食事会と言っても、家族で食事をするだけだ。
食材は高級な物をふんだんに使い、王都から呼び寄せて雇ったコックが腕を振るう。
最近では、姉エステリーゼが王都で活躍していることもあり、ラッシュアウト家と懇意にしようと貴族たちが揃って近づいてきた。おかげで、ラッシュアウト家の領地は潤っていた。
家族そろっての食事会には、アルベロもいた。
もちろん家族だからいて当たり前なのだが……エステリーゼが家を出て二年経っても、アルベロの召喚獣モグはF級のままだ。
エステリーゼはA級のトップクラス、ラシルドはB級。フギルも最近C級認定を受けた。
十代半ばでB級認定を受けるというのは、召喚士の歴史が始まってもあまりない。ラッシュアウト家の存在は王都でも有名で、エステリーゼの婚約者として王子が名乗りを上げたという話もあった。

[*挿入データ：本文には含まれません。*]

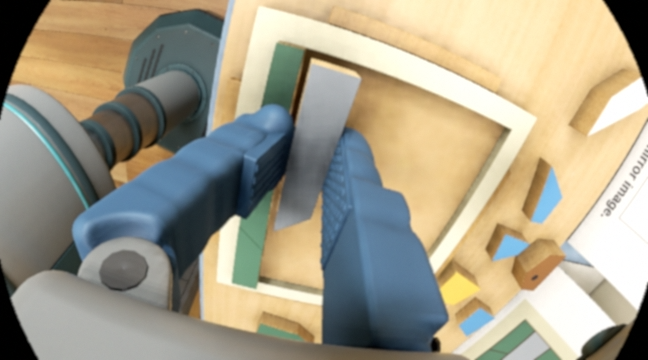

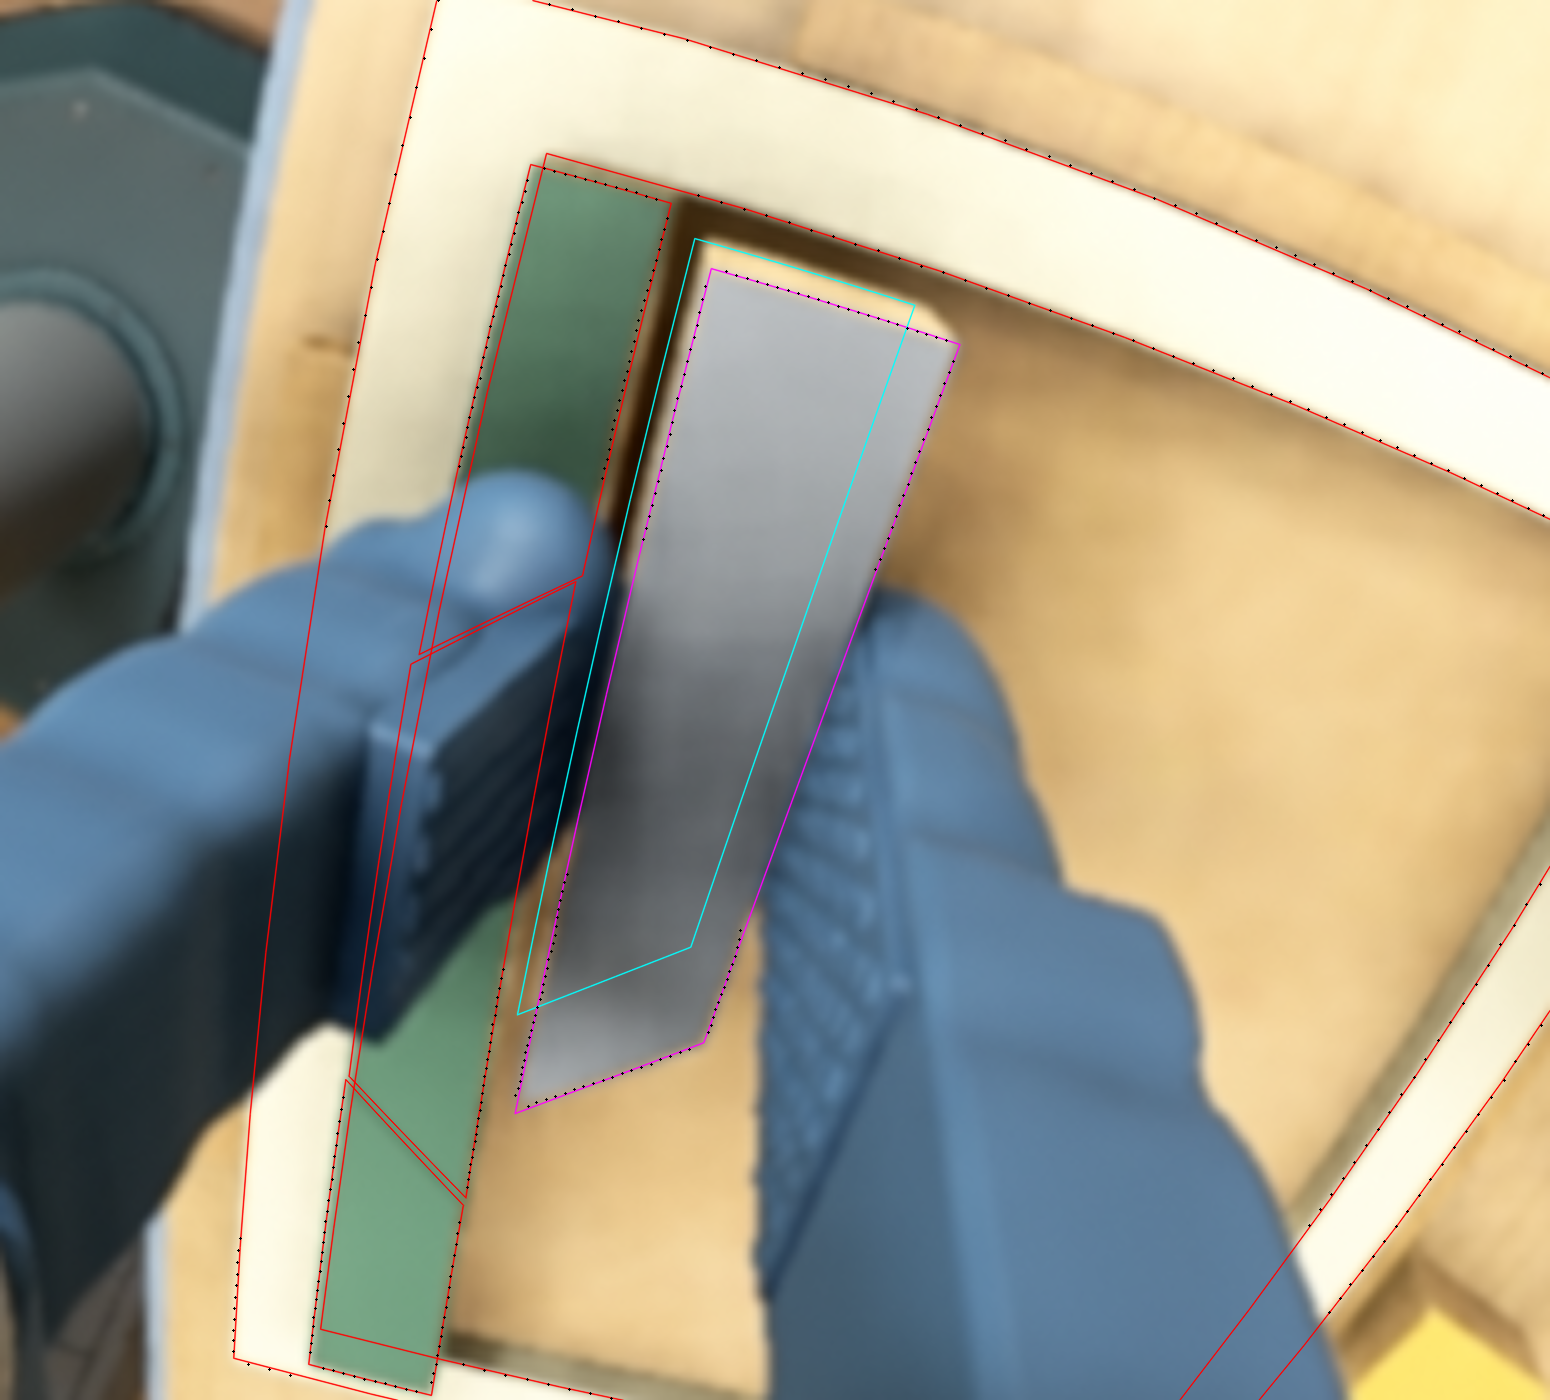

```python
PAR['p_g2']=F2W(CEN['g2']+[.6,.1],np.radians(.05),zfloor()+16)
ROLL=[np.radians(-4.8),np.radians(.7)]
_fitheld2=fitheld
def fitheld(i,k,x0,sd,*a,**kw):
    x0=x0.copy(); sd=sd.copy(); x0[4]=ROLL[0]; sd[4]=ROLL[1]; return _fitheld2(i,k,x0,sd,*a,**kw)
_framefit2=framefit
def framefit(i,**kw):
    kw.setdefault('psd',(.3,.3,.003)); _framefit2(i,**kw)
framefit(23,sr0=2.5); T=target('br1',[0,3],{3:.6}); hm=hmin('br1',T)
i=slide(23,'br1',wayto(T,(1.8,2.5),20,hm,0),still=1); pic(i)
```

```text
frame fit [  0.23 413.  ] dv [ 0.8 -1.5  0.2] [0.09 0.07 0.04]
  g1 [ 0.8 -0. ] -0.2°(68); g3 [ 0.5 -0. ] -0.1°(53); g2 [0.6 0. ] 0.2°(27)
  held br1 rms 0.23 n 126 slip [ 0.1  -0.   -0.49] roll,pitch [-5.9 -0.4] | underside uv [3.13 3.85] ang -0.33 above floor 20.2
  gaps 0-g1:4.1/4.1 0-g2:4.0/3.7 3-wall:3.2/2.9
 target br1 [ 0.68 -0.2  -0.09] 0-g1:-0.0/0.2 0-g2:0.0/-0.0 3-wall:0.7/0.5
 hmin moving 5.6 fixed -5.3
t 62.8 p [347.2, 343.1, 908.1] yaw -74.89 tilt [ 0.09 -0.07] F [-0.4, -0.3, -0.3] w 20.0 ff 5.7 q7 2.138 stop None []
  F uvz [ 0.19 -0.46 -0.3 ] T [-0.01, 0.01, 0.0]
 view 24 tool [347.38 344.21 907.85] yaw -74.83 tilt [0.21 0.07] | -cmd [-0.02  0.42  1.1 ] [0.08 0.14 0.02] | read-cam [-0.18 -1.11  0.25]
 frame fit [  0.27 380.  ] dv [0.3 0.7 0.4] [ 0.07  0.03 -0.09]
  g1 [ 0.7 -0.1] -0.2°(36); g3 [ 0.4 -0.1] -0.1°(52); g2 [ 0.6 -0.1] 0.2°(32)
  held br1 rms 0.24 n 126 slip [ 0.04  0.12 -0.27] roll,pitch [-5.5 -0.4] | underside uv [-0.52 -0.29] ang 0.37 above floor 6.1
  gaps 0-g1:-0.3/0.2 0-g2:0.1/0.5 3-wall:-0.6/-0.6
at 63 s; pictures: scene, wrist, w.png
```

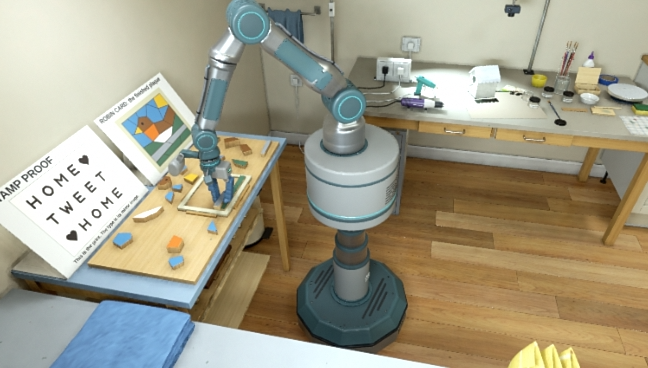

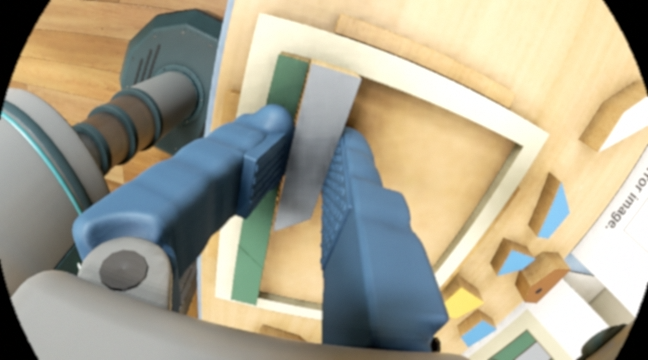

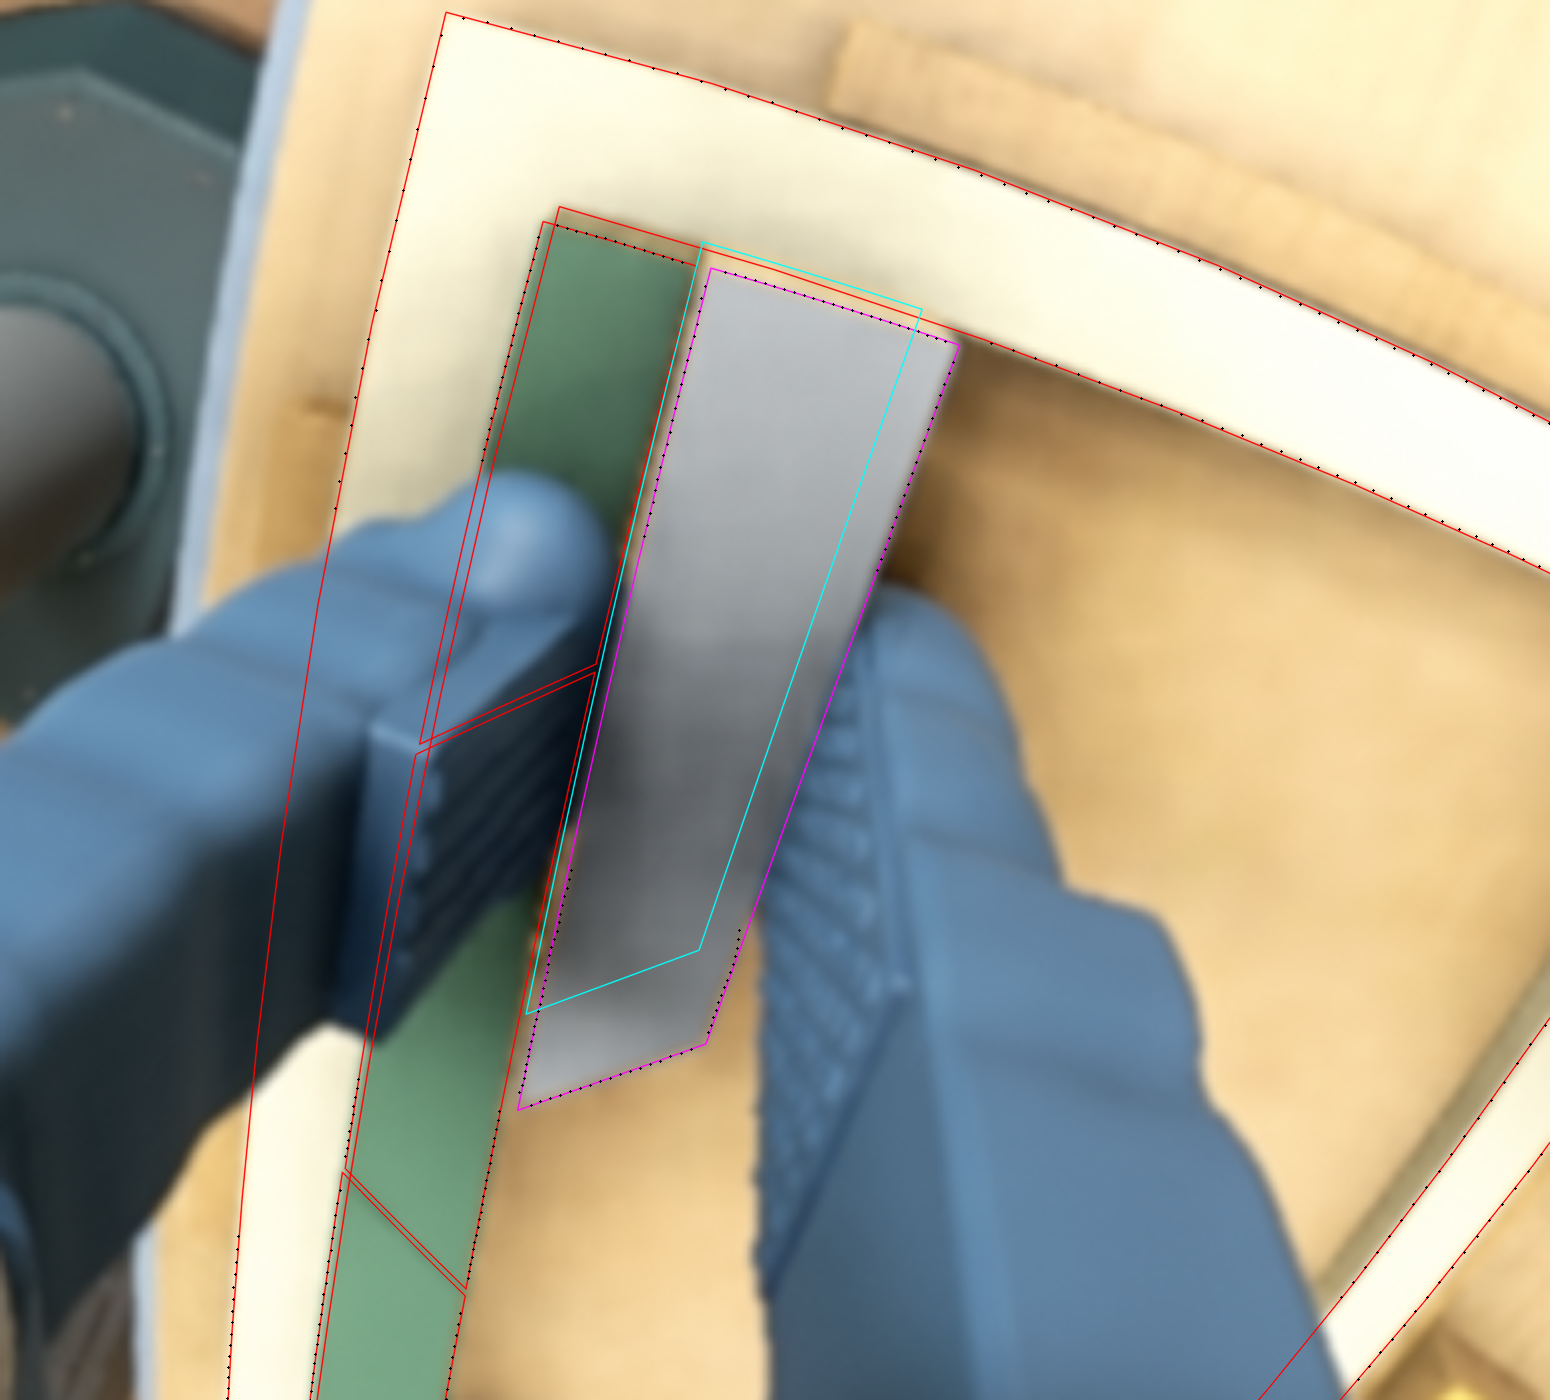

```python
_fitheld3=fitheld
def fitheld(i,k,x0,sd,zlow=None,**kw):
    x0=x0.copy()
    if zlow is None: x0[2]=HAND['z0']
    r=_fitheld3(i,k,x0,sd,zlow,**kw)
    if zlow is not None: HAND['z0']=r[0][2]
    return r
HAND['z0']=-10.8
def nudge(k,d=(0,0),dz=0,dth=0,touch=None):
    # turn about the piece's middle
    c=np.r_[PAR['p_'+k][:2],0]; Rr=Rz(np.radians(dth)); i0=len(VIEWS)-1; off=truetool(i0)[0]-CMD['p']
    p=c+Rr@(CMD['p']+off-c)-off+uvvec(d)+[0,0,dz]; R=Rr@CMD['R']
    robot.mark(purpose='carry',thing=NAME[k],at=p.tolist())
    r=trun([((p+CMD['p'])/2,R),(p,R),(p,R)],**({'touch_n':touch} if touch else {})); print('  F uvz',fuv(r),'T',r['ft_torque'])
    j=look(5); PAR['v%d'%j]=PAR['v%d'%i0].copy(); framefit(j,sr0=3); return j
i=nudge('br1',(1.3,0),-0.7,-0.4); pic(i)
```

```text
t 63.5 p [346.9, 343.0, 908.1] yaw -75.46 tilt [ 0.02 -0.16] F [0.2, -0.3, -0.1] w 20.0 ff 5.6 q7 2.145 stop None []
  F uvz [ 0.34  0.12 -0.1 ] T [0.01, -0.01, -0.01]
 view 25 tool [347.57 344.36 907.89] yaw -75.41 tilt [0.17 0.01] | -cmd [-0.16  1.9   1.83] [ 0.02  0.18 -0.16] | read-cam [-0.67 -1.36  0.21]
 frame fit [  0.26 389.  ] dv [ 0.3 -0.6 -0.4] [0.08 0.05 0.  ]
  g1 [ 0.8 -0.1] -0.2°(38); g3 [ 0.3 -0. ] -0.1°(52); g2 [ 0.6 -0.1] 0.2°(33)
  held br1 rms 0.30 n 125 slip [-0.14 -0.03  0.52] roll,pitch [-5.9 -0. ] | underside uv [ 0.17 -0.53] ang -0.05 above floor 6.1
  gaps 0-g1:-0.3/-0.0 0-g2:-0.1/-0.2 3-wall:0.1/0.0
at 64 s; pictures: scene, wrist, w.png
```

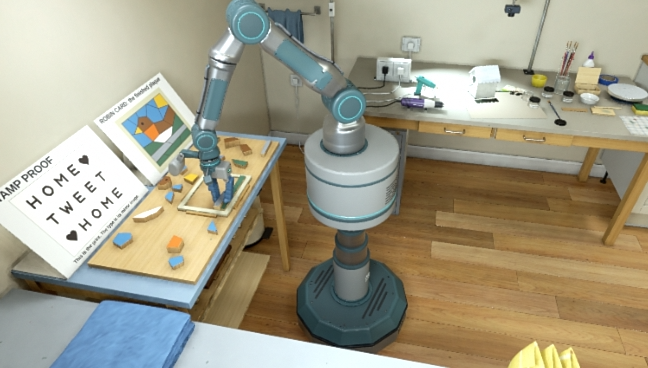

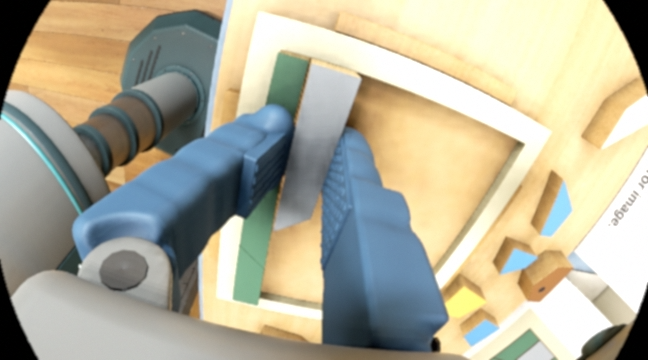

さらに爵位昇格の話もあり、父アルバンは毎日嬉しそうにしている。
食事会が終わり、デザートの時間。
ケーキと紅茶を楽しみながら、アルバンはフギルに言う。
「フギル。エステリーゼを見習い頑張りなさい。まずはラシルドの下で学び、己と召喚獣を鍛えるのだ」
「はい、父上」
「フギル。お手紙ちょうだいね? 鍛えるのもいいけど、いい友人をたくさん作りなさい。学園生活を楽しむことも忘れずにね」
「はい、母上」
「…………」
アルベロは、自分が両親に相手をされていないことになれていた。
露骨に無視されたり、いらない子扱いされるわけでもない。完全な空気だ。
アルベロは紅茶を啜り、無言で立ち上がる。
「…………」
「…………」
父と母は、アルベロが立ったことすら気付いていないようだが、フギルは違う。
アルベロをチラッと見て鼻を鳴らしたのである。
壁際に控えている使用人や執事たちも気付いた。
また、フギルによる「アルベロ苛め」が始まる、と。
◇◇◇◇◇◇
自室に戻ったアルベロはベッドにダイブし、召喚獣モグを呼び出した。
召喚獣を呼ぶのに、魔法陣だの呪文だの儀式だのは必要ない。召喚者の意思だけで自在に呼び出しができる。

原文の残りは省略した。